September 10th through September 16th

We arrived in Rome on Saturday, September 8th. The next day we went down to the local newsstand and purchased transit passes – one for each of us. The passes cost 30 Euros each and enable us to ride all buses, metros and trams without additional charge for the rest of September. Best money we’ve spent in a long time. We ride the transit often, several times each day if not more. We ride the transit to get to places and we also ride simply to take cost free tours of areas of Rome. When we have been trekking around and are really tired, we sometimes get on a bus just to ride around and rest. To make up for its mediocre Metro (i.e., subway) system, Rome has a fabulous bus system. And we are lucky to be near the 90 bus which is an express bus that goes to the Statione Termini where we can get the Metro and many other buses.

How do the Romans get around. Well many certainly many rely on public transport like we do. But many, many others drive motor scooters. Old scooters, scooters for two people and fancy new scooters whose seats and controls look like those of luxurious automobiles. Of course many Romans drive automobiles and one of the most popular brands we see is the Smart car (photo, left) which is tiny and easy to park. These two-seaters are all over the place in Rome and we saw many of them in Paris and in Germany as well. Just don't get into an accident in one.






A slave of the empire     Like many others who have come to Rome, I have become a slave of the Empire at the hands of a Roman Legionaire. Of course it cost us 2 Euros to have my slavery recorded for posterity in this photo. I also had to surrender my beloved tour guide Key to Rome by Vreeland.

Actually I lost the book on a bus. Sueann and I had agreed to get some gelato one day as we walked about. But as we walked about we did not see a gelateria. Eventually we got on a bus to return home. I put the book in front of my seat on a convenient ledge. At a bus stop, Sueann saw a gelateria and said "let's go there." We hopped off the bus and as the bus pulled away I saw a man pick up the book. It was gone. The gelato was good, but not as good as the book.

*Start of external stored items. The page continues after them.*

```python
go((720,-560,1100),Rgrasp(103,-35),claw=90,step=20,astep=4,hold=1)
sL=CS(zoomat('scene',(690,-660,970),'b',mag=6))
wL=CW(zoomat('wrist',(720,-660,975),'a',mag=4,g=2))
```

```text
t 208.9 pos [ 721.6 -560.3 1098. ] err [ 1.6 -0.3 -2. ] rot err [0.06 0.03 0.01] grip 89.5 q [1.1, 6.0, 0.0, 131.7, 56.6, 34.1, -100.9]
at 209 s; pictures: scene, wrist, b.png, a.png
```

We picked up a copy of the venerable Michelin green guide to Rome but I still miss Vreeland.





The Pantheon     The Pantheon, built to its present form by Emperor Hadrian in AD 118, is the best preserved ancient building in Rome. Its design and the engineering that was required to build it are extraordinary. The exterior consists of a circular structure topped by a dome and introduced by a porch. The diameter of the building at 142 feet is equal to its height so that a sphere could fit inside, rest on the floor and fill the dome completely. The walls of the cylindrical structure supporting the dome are over 20 feet thick.

The walls have no openings except for the entrance and a circular openening in the dome, the oculus, lets in most of the light. A number of design methods were used to prevent the dome from collapsing under its own weight. The thickness of the dome material decreases as the the height increases. Lighter materials were used in the higher sections. To provide even more support, arched concentric rectangles line the interior surface of the dome.

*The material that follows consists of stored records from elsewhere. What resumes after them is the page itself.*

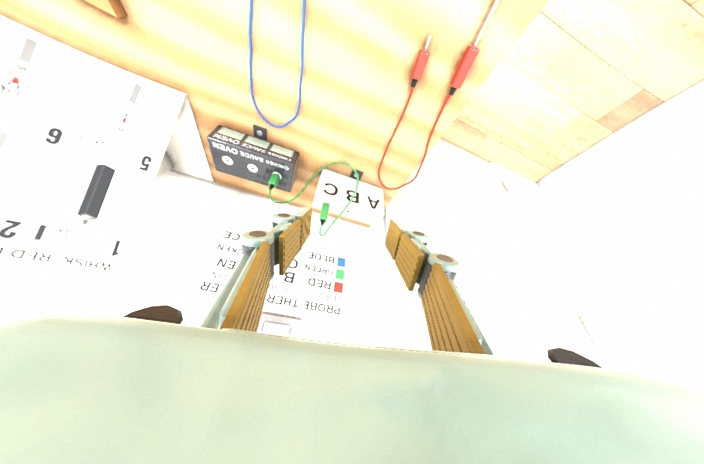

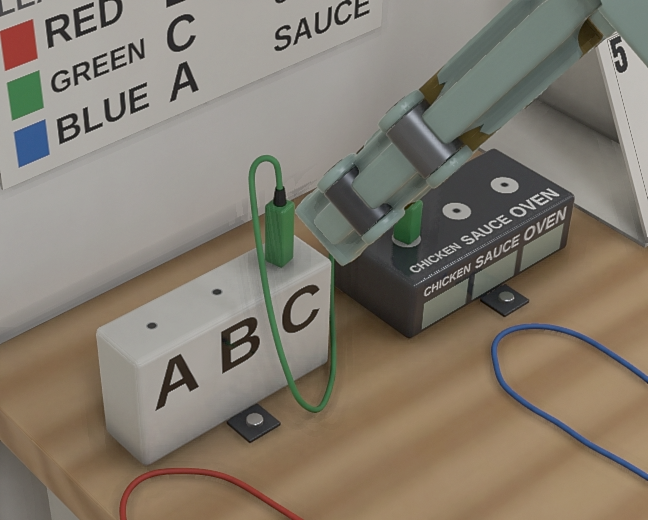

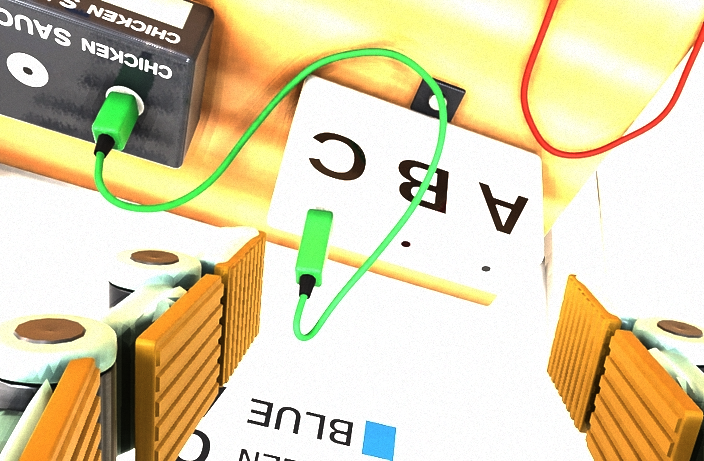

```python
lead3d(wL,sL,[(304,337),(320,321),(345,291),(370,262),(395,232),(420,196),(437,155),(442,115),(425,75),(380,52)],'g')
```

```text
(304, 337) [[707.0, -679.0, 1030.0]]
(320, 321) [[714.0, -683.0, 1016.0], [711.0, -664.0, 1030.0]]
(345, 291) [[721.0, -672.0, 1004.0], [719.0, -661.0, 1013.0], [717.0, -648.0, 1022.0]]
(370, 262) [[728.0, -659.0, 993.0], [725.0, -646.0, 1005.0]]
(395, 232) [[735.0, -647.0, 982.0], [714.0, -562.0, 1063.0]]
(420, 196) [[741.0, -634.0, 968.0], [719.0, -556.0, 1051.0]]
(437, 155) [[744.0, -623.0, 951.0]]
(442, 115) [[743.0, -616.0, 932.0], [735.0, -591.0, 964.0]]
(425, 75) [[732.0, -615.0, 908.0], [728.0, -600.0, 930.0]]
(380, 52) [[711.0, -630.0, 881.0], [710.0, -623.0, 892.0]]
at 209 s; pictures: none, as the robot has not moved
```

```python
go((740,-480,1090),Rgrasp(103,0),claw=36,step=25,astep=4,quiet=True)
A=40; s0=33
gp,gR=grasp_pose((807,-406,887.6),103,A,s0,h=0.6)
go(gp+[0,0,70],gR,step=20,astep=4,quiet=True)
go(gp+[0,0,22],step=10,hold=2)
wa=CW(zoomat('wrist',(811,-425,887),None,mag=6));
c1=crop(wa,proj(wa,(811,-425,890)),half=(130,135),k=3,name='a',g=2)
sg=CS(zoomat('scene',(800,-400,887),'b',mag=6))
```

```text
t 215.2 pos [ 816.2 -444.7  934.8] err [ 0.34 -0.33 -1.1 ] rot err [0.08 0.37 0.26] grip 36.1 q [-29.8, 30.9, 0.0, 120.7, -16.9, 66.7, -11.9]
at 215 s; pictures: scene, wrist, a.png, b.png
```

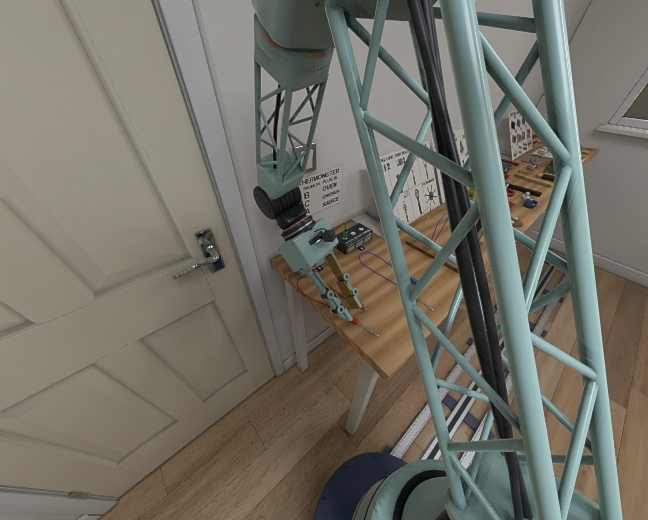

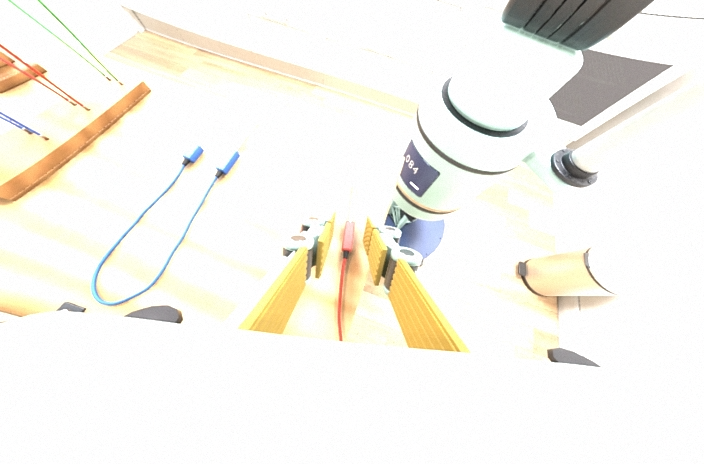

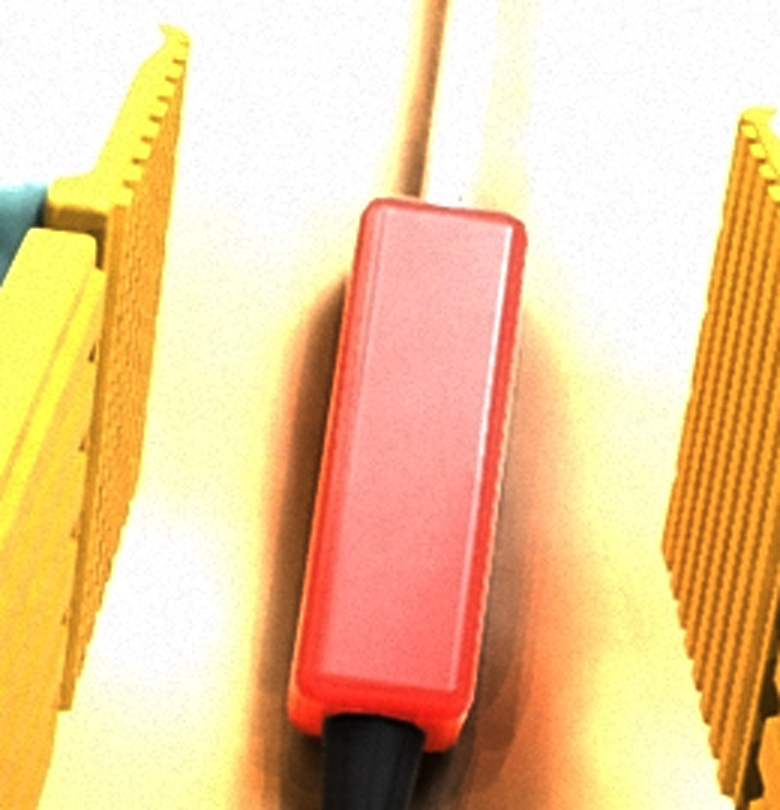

It is said that the most spectacular way to view the Pantheon is during a heavy rain storm when a solid ring of rain falls straight down onto the marble floor. It has been very sunny here until today so we haven't had a chance to see this yet. However, Sueann just said to me "I hear thunder", so we may be be in for a treat soon.

We have come to Rome twice before, but long ago in the 1960's and 1970's. The Pantheon remains as my clearest and most favored memory from those trips. It is incredible that such a sophisticated building could survive 19 centuries of environmental as well as human stress. It is for me one of the real wonders of the ancient world.


Jeffrey mentioned earlier about the Smart. It seems to me that years ago when one was in Germany one saw primarily Mercedes and VWs, in France it was Citroens and Renaults, and in Italy there were Fiats. Now, there are all makes, and loads of models of cars. The Smart is very popular. It has two seats. There is an even more popular style of European car that has four seats. It looks like a squashed sedan with a back that goes up. All makes seem to have some variation of this car, even Mercedes.

Well, it did start to rain, with thunder overhead. The rain's let up and the thunder's in the distance. I imagine this afternoon the sun will come out and we'll be off to The Aventine.